Begitu turun dari mobil, Salsabila merapikan pakaian dan jilbabnya. Jantungnya masih belum bisa diajak kompromi, masih saja denyutnya berpacu.
Salsabila memegang kedua pipi, lalu berkata,"Bismillah ... Semua akan baik-baik saja!"
Dilihatnya Angga yang baru selesai memarkir mobil, berlari kecil ke arahnya.
"Masuk yuk! Mama dan Papaku sudah nunggu," ajak Angga.
Salsabila mengikuti langkah Angga ke dalam rumahnya yang besar. Banyak guci dan pajangan antik di dalamnya. Ada pigura besar yang berisi foto keluarga mereka.
"Sal, kata Mama di ruang tengah aja biar suasananya santai!"
Salsabila mengangguk sambil tersenyum, walaupun kenyataannya ia masih super tegang menghadapi keluarganya Angga. Jelas dari status sosial pun mereka berbeda.
"Ma, Pa ... Ini Salsabila, yang Angga ceritain kemarin. Sal, ini keluargaku. Mama dan Papa. Kak Sofyan, kamu udah kenal kan. Sama Putri, adikku, dia baru mau internship di Cilegon."
Kak Sofyan lagi duduk di sofa depan televisi sambil ngemil bersama Putri. Dia hanya senyum-senyum sambil melambaikan tangan.
"Assalamu'alakum ...," ujar Salsa sambil tersenyum kikuk.
"Ayo, ke sini, Nak! Santai aja ...," panggil ayah Angga. Mengajak mereka duduk di sofa.
"Pacar kamu yang dulu kemana, Angga? Siapa namanya, Kayla?" tanya Mama Tiwi, ke Angga.
Angga langsung mendengus kesal dan menatap mamanya. Ayahnya menepuk halus lengan istrinya.
"Ini ada Salsabila, kok malah tanya yang lain. Kamu ini sikapnya aneh!" tegur suaminya. Mama Tiwi langsung merengut.

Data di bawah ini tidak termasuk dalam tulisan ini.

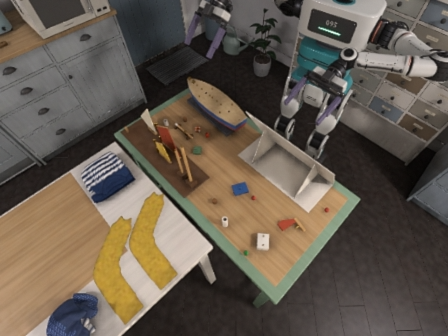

Salsabila jadi agak sedih dengan awal perjumpaannya dengan Mama Tiwi. Ia merasa mamanya kak Angga tidak menyukainya.
"Jadi Salsabila dulu satu kampus dengan Angga ya?"
"Iya, Om ...."
"Dia satu tingkat di bawah Angga, Pa. Lulusan terbaik juga, sering dapet beasiswa," ujar Angga. Salsabila malu diperkenalkan seperti itu, jadi dia menunduk saja.
"Wah, hebat dong. Om senang kalau punya menantu pintar, nanti cucu-cucu Om bisa ikut pintar."
"Ah, gak gitu juga, Pa. Aku cuma tamatan D3. Tapi anakku dokter semua kan," timpal Mama Tiwi.
Suaminya melirik, gusar.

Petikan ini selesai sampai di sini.